A sa tête, un couple: Charlotte Castro, comédienne devenue restauratrice, et son mari Samuel, médecin neurologue et urgentiste. La nuit dernière, il a “dormi sur le sol, derrière la réception, parce qu’on n’a pas de veilleur de nuit. Il faisait 8 degrés”, raconte-t-il à l’AFP. Ils ne sont que cinq à faire fonctionner l’hôtel: outre le couple, deux trentenaires, le directeur Nicolas Viale et la gouvernante Mandarine Geay, et le chef d’origine tamoule, Viboosham Shanmugalingam. Des femmes de ménages salariées par un prestataire nettoient les chambres. Le marbre des salles de bains a été acheté sur Le Bon coin à une marbrerie en cessation d’activité, comme les escaliers en fer forgé, et la déco, chinée ici et là, est raffinée.

“Après quatre ans sur le projet, deux ans de travaux, on est au bout de notre vie mais au début de quelque chose d’intense. Financièrement on est ratissés et notre propriétaire ne veut rien entendre pour les loyers… donc on ouvre”, résume Charlotte. Après avoir ouvert ou tenu quatre bistrots ou restaurants, ils ont financé ce projet par un gros emprunt, dont le remboursement a pu être repoussé “jusqu’à fin 2021”. Mais l’activité étant nouvelle, ils n’ont pas droit aux aides. “J’ai dû emprunter de l’argent à ma maman et ma belle-mère pour payer mon loyer et mes artisans. On s’interdit de baisser les bras, on attend les vaccins”, confie Samuel.

La famille, logée dans le même pâté de maison, est “à fond”, assure Charlotte. Parmi les quatre enfants, Lou, 19 ans “qui étudie à Madrid, est un peu dégoûtée de ne pas participer à l’aventure” et vient d’envoyer un texto: “Tu me préviens dès qu’il y a une arrivée!” Nino, 14 ans, et Brune, 11 ans, “adorent donner un coup de main”. Quant à Albert, 4 ans, “il entre dans l’ascenseur et appuie sur tous les boutons!” La recrudescence de l’épidémie, le couvre-feu à 18H00, la fermeture des restaurants, musées et cinémas, le trafic aérien et les déplacements d’affaires quasi à l’arrêt ont fait chuter le taux d’occupation des hôtels au niveau catastrophique de 15%, contraignant les professionnels à pratiquer des prix dérisoires.

“En ce moment, je vois trois nuits à 169 euros dans un quatre étoiles près d’ici… ça n’est pas possible”, s’alarme Samuel.
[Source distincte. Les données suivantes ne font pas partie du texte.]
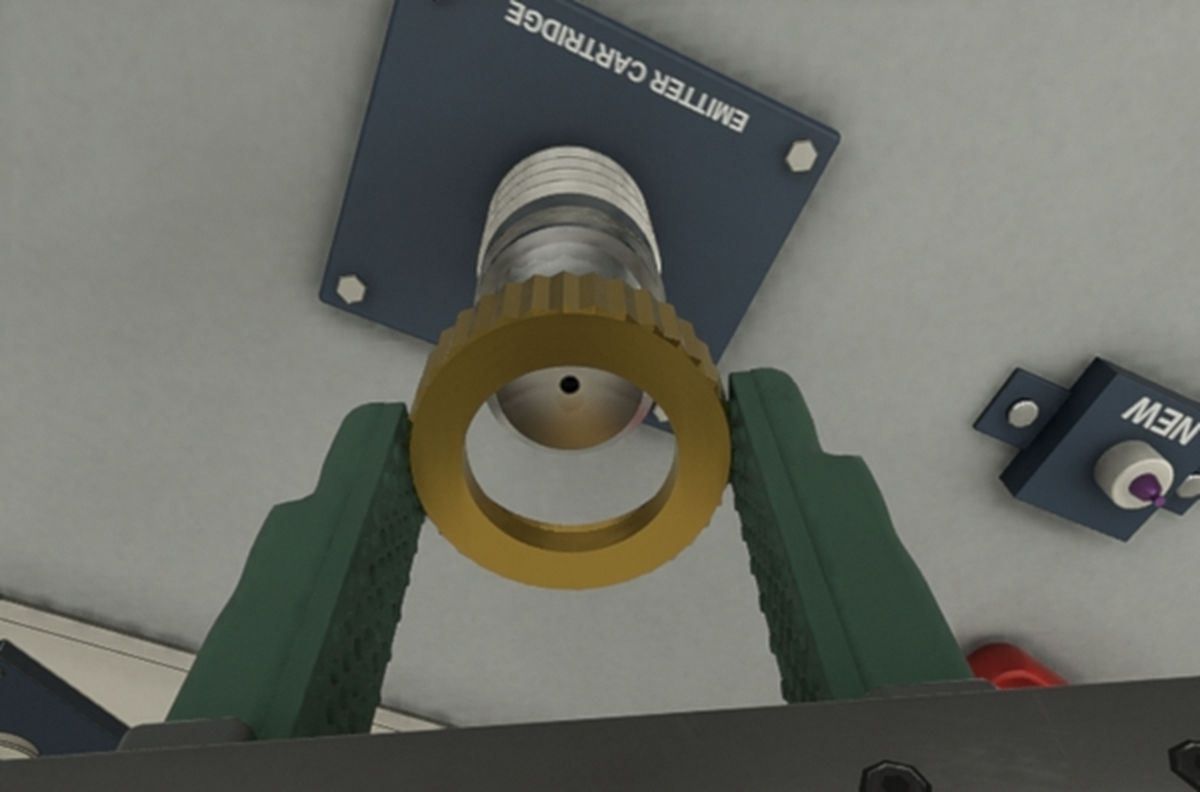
Toutefois depuis l’ouverture “le niveau de réservations est une bonne surprise”, grâce à la Fashion Week qui a amené des mannequins, à des couples du quartier venus “se changer les idées”, le temps d’un “week-end à l’hôtel” et… “aux copains, qui ont pris une chambre pour nous soutenir, alors qu’on voudrait tellement pouvoir les inviter”, explique Charlotte en souriant. “Mais cela reste très loin du business plan…”

Même prise de risque chez Julia Sedefdjian, sacrée plus jeune femme chef étoilé de France il y a 5 ans, à 21 ans, et ses deux associés et amis, Sébastien Jean-Joseph et Grégory Anelka: tous trois se battent pour faire vivre Baieta -“petit bisou” en niçois- leur restaurant de cuisine méditerranéenne. “On a perdu tout ce qu’on avait construit”, dit-elle. “Mais nous trois, on forme un cocon. Sans eux, il y a longtemps que je serais retournée chez ma mère.” On est là du lundi au dimanche, du matin au soir”, rapporte Grégory Anelka, dont le fils de 7 ans, Adam, joue sagement dans la salle déserte.

 

Malgré la vente à emporter, les finances sont au plus bas et Bo, leur “bar à manger” caribéen voisin du restaurant, fermé depuis des mois, laissera la place au printemps à Cicéron, un restaurant-épicerie dédié au pois chiche: panisses, falafels, houmous, chips de socca, brownies… “Ce Covid-19 nous a fait casser toutes les barrières: ça cogite à 3.000% tous les jours”, résume Grégory Anelka. “On est au pied du mur, qu’est-ce qu’on a à perdre?”